Einer Kritik, die rein auf dem Nicht-Erfülltsein von persönlichen Bedürfnissen aufbaut, fehlt es an fundierten Argumenten. Bei der Medienkritik sind vor allem Analysen wichtig, welche die Rahmenbedingung nicht ausser Acht lassen. „Gar nix bringt es, wenn ein Professor die Anzahl Auslandsartikel auf den Frontseiten ausgewählter Zeitungen zählt, um daraus auf die Qualität zu schliessen“, findet David Sieber.

Medienkritik setzt Qualitätsverständnis voraus

„Medienkritik sollte das Sensorium für gute journalistische Arbeit schärfen und schlechte benennen sowie analysieren, um daraus zu lernen.“, definiert Dominique Strebel, Redaktor Beobachter und zukünftiger Co-Studienleiter am MAZ. Worauf sich wiederum die Frage stellt, wie gute, beziehungsweise schlechte journalistische Arbeit zu definieren ist. Welches Verständnis von Qualität hat der jeweilige Kritiker? Auch dafür gibt es kein Universal-Handbuch.

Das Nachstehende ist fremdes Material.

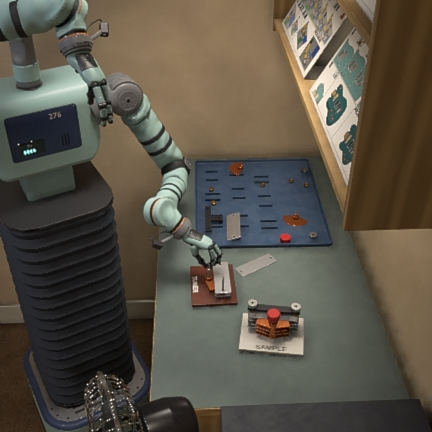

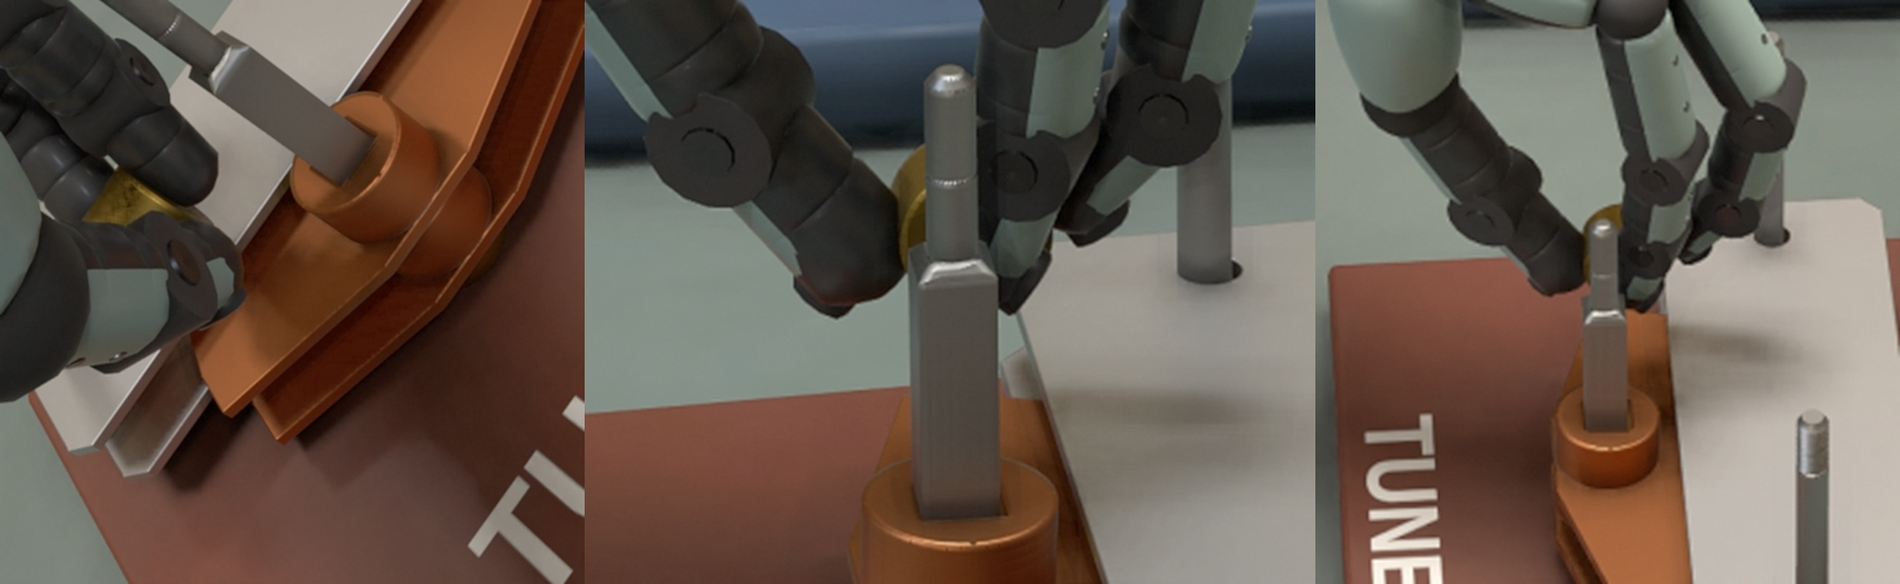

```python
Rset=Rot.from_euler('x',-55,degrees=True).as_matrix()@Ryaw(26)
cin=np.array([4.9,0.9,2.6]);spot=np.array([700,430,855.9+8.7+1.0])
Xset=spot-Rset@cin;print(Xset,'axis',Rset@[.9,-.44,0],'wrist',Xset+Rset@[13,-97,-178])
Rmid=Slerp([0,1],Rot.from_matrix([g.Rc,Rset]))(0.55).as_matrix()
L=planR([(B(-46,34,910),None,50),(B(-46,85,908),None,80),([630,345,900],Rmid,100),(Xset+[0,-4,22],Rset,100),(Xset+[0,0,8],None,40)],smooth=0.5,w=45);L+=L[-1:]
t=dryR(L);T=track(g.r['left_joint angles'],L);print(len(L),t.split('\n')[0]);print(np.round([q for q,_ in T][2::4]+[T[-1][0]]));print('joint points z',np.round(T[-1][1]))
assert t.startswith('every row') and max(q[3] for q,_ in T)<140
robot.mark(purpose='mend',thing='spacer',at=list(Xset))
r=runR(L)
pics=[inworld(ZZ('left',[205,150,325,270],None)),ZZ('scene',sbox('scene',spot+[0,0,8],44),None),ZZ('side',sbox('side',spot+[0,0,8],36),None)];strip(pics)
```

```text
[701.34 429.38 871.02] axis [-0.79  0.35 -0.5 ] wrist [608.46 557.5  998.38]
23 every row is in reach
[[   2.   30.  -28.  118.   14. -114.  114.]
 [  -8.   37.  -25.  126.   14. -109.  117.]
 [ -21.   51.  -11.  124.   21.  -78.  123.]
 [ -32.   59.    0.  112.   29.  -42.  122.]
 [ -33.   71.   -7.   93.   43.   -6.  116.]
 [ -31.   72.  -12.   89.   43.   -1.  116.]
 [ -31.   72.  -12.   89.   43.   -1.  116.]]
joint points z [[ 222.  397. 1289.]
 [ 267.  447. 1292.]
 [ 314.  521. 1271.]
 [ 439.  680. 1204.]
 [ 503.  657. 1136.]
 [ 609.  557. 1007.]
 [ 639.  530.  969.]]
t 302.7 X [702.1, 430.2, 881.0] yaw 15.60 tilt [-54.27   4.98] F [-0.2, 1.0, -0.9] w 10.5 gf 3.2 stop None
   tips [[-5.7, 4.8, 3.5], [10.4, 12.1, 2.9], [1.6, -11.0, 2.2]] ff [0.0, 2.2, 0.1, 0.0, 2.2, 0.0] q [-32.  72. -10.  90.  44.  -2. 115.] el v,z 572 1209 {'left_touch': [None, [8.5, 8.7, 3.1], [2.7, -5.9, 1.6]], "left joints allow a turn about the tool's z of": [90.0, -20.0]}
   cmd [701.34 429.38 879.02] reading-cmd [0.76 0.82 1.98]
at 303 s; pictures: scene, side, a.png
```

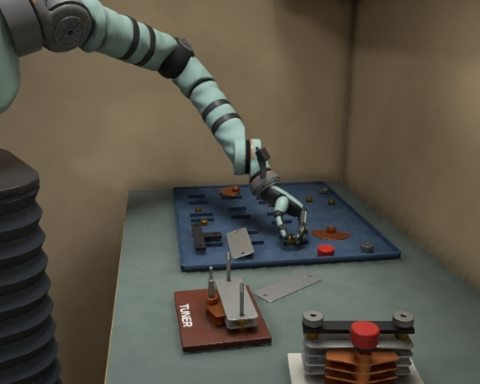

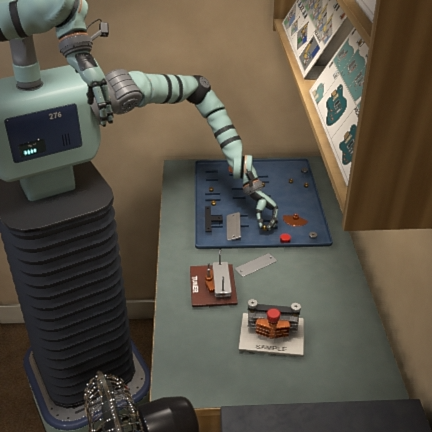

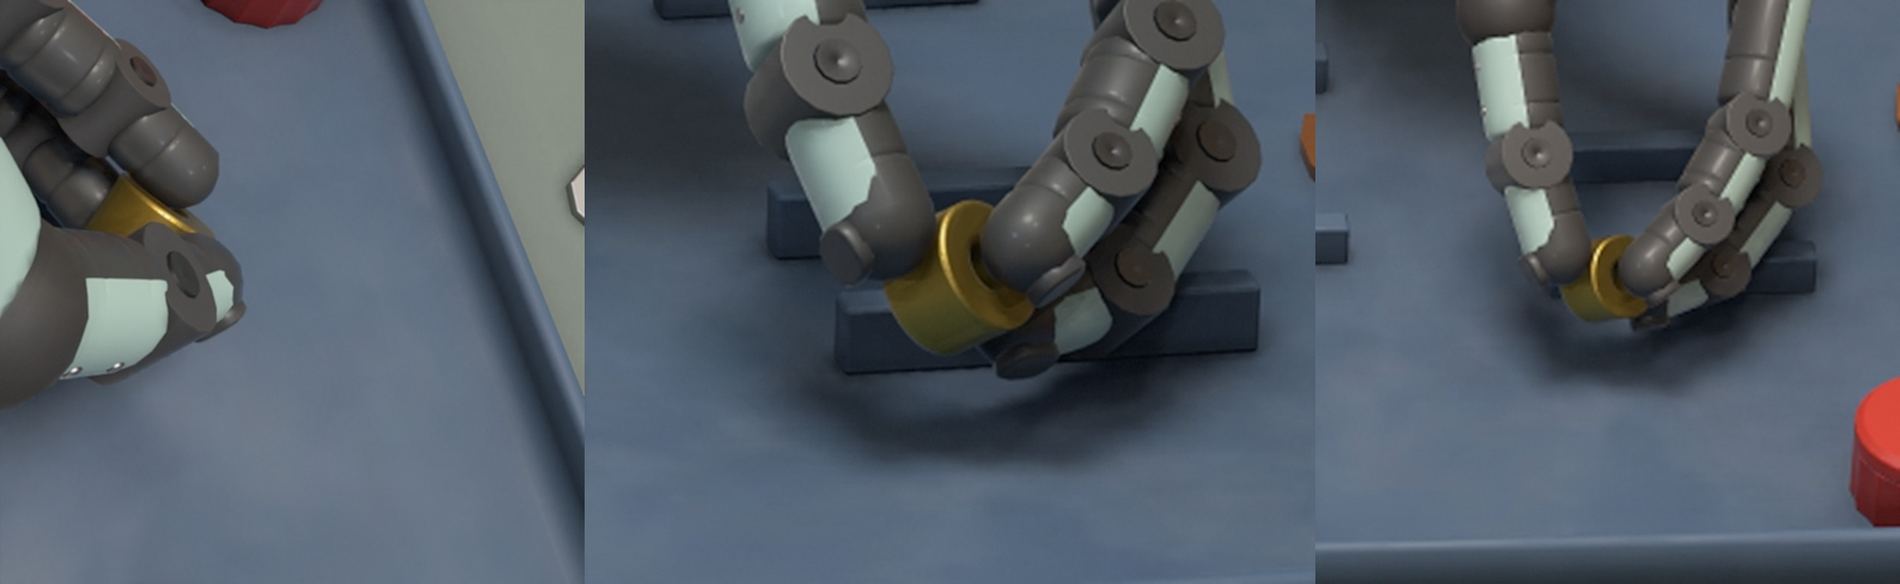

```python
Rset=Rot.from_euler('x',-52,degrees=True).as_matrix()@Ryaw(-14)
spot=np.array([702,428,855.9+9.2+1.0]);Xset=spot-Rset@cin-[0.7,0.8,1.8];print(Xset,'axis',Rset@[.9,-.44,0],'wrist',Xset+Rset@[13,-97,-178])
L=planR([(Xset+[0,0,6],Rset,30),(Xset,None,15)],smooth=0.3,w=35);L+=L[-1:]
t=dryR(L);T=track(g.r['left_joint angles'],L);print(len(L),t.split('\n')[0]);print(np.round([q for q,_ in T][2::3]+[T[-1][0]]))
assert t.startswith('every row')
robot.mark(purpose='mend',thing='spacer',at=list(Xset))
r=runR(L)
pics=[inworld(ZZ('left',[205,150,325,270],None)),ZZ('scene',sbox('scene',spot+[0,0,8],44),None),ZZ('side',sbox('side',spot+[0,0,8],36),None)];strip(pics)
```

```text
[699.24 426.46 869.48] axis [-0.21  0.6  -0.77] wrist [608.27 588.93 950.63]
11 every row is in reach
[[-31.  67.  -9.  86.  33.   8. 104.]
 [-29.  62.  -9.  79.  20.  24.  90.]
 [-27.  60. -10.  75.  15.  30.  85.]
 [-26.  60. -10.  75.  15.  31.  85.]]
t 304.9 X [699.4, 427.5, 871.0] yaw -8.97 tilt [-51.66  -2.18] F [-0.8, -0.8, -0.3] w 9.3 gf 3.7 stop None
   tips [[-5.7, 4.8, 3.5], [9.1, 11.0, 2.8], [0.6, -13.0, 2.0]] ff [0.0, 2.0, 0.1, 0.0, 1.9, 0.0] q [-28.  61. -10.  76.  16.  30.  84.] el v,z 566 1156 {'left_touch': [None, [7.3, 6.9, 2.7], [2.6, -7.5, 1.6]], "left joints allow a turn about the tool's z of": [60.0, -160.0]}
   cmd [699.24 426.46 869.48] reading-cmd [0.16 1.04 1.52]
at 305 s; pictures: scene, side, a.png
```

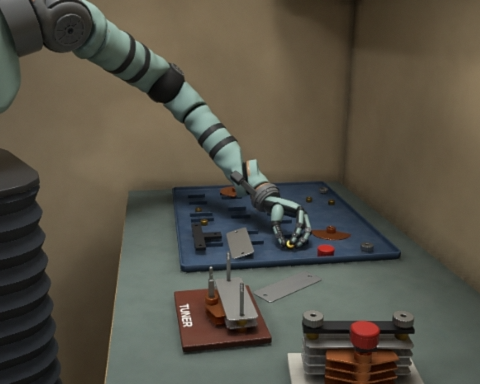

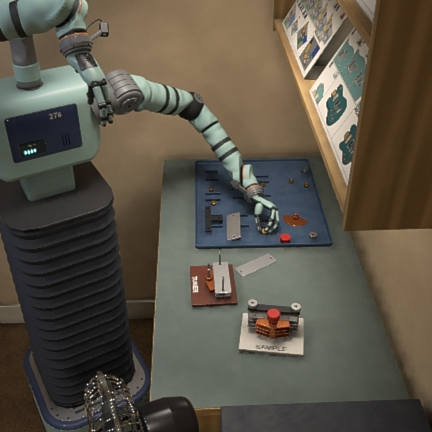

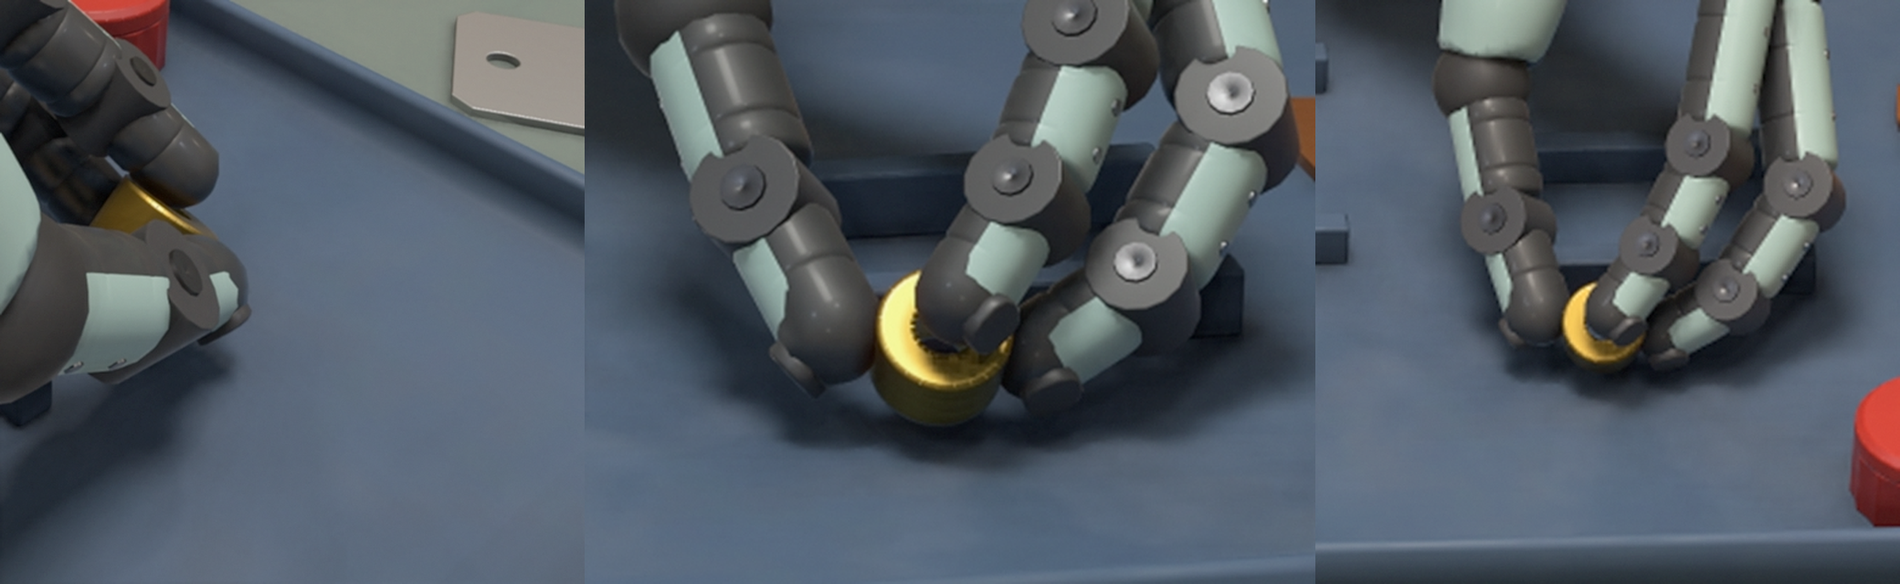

Für Roger Blum, Präsident der unabhängigen Beschwerdeinstanz UBI, ist Medienkritik schlussendlich mehr als nur die Kritik an der Qualität der journalistischen Arbeit selbst – also an journalistischen Produkten: „Medienkritik ist die kritische Auseinandersetzung mit der Verfassung, Organisation, Finanzierung, dem Verhalten, den Inhalten und den Wirkungen der Medien durch Medien selber, durch Institutionen, wie Presserat, UBI, Ombudsleute, durch Publikums- und Rundfunkräte, durch Berufsverbände und spezifische medienkritische Publikumsorganisationen und durch die Wissenschaft.“

Medienkritik auf der Metaebene

Auch Norbert Neininger, Verleger und Chefredaktor der „Schaffhauser Nachrichten“, schliesst sich einem breiten Begriff von Medienkritik an: „ Als Verleger und Chefredaktor ist jede inhaltliche Auseinandersetzung mit unserer Arbeit spannend. Weit interessanter aber ist die Diskussion über die Rolle und Funktion der Medien im Wandel der Zeiten und Gesellschaftsformen.“

Eine Auseinandersetzung mit den Medien auf der sogenannten Metaebene ist für die meisten angesprochenen Medienschaffenden von grosser Bedeutung. Gerade im digitalen Zeitalter, in dem die Medien immer mehr unter wirtschaftlichem und technologischem Druck stehen, ist eine kritische Auseinandersetzung mit der vierten Gewalt wichtig, findet Thom Nagy, Projektleiter Social Media NZZ Online. „Die Strategien im Umgang mit diesem Druck fallen sehr unterschiedlich aus, das gilt es kritisch zu beleuchten und in einen grösseren Zusammenhang zu bringen.“

Nicht alles was Medien kritisiert, ist Medienkritik

Medien und Medienschaffende werden vielfältig kritisiert. Mal die Lippenstiftfarbe einer Moderatorin, mal eine fragwürdige Quelle, mal versteckte Werbung und mal ein fehlender Buchstabe. Gilt dies alles als Medienkritik? „Nicht zur Medienkritik würde ich Blog-Einträge und Wortmeldungen in Social Media zählen, die spitzfindig auf Schreibfehler aufmerksam machen“, so Nagy. „Das ist zwar durchaus unterhaltsam, hilft mitunter auch der formalen Qualität, trägt aber nicht wirklich zu einem grösseren Erkenntnisgewinn bei. Ausser vielleicht dem, dass Journalisten auch nur Menschen sind.“

Auch Michèle Binswanger, Schweizer Journalistin des Jahres 2010, sieht nicht jede Kritik an Medien automatisch als Medienkritik. „Das allgemeine Medienbashing ‚Journalisten sind heute schlecht‘ oder ‚die Medien machen xy‘ gehört für mich nicht dazu.“ Eine kritische Auseinandersetzung wird verlangt, der eine analytische und auf konkrete Fälle bezogene Berichterstattung folgt.

Medienkritisch aktiv

Dass Medienkritik ein wichtiger Bestandteil der Medienkompetenz ist, darin sind sich alle einig. Daher sind die befragten Medienschaffenden auch selbst medienkritisch aktiv. Diese Aktivitäten reichen von Äusserungen auf Social-Media-Plattformen wie Facebook und Twitter über Kolumnen bis hin zu persönlichen oder einem Medium angeschlossene Blogs. Neben dieser öffentlichen Medienkritik findet auch interne Medienkritik statt – sei es bei der Blattkritik oder in Diskussionen mit Kollegen.

Braucht es eine Definition?

Eine verbindliche Definition von Medienkritik gibt es also nicht und braucht es womöglich auch gar nicht. Allen Auffassungen gemein und wohl auch am wichtigsten ist es, dass medienkritische Äusserungen stets gut begründet und die Rahmenbedingungen nicht ausser Acht gelassen werden. Ob die Kritik von Journalisten, Laien oder Wissenschaftlern kommt und ob ein Artikel, ein Medium oder das gesamte Mediensystem betrachtet und kritisiert wird, spielt letztendlich eine sekundäre Rolle.